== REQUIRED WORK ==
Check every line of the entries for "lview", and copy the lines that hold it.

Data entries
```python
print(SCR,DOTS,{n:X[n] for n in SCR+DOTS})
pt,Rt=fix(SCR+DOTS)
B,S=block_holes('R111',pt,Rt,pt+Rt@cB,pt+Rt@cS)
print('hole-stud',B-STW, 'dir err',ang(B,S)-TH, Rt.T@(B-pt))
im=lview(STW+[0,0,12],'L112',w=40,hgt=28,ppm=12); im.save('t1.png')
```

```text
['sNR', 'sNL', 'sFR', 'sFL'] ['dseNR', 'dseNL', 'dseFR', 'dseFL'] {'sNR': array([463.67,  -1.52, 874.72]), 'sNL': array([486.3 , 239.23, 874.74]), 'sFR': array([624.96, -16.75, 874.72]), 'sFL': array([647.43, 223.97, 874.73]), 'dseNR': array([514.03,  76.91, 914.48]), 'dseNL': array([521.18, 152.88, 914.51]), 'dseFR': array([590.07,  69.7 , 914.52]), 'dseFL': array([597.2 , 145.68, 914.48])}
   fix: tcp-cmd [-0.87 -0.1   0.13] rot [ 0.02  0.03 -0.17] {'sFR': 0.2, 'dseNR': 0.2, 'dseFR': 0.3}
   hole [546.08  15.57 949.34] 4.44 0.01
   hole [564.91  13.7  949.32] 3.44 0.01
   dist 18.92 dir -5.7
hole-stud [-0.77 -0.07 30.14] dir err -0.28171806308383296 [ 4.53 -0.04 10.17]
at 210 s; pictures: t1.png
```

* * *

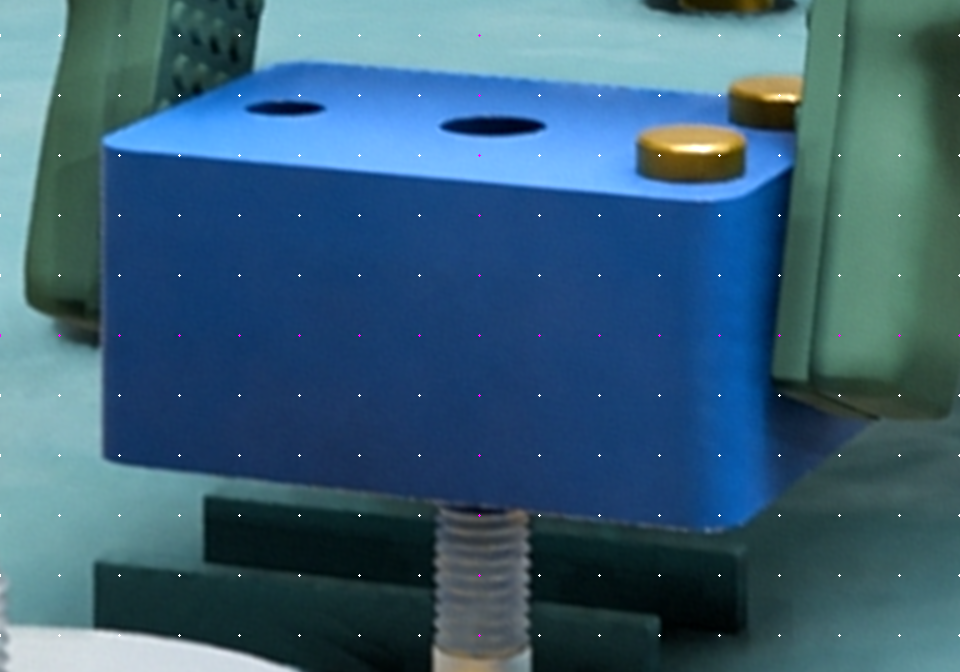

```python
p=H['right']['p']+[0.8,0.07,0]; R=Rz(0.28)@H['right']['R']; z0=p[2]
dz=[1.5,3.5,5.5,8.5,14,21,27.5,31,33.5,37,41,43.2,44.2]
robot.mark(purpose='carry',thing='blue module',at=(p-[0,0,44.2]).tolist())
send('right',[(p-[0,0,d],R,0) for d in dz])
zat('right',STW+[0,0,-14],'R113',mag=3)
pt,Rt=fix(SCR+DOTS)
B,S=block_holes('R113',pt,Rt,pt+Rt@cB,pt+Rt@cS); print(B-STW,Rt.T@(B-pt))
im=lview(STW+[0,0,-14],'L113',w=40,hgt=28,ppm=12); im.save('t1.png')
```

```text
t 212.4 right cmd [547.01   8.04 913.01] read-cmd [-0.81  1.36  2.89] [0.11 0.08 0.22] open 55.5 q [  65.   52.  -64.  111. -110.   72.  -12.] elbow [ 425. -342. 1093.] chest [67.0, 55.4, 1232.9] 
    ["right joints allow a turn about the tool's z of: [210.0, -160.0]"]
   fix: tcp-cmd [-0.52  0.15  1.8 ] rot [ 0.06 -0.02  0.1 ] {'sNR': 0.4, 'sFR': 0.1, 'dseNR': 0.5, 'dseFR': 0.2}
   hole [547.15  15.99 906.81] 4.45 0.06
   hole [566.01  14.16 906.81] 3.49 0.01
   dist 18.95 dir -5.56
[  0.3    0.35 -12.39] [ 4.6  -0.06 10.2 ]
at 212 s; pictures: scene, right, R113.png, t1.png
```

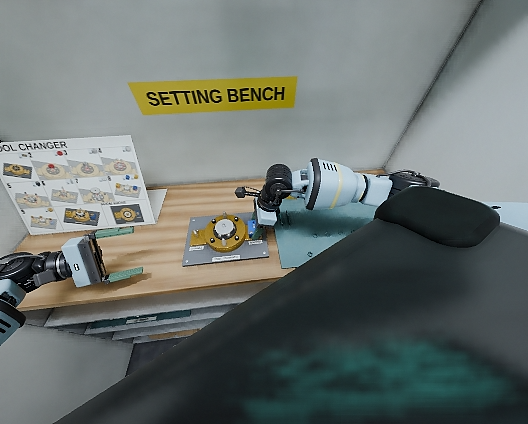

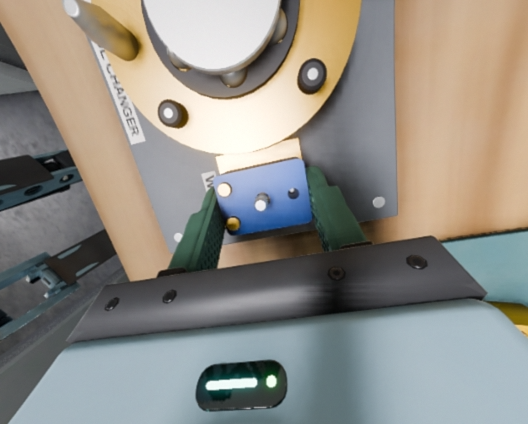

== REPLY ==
im=lview(STW+[0,0,12],'L112',w=40,hgt=28,ppm=12); im.save('t1.png')
im=lview(STW+[0,0,-14],'L113',w=40,hgt=28,ppm=12); im.save('t1.png')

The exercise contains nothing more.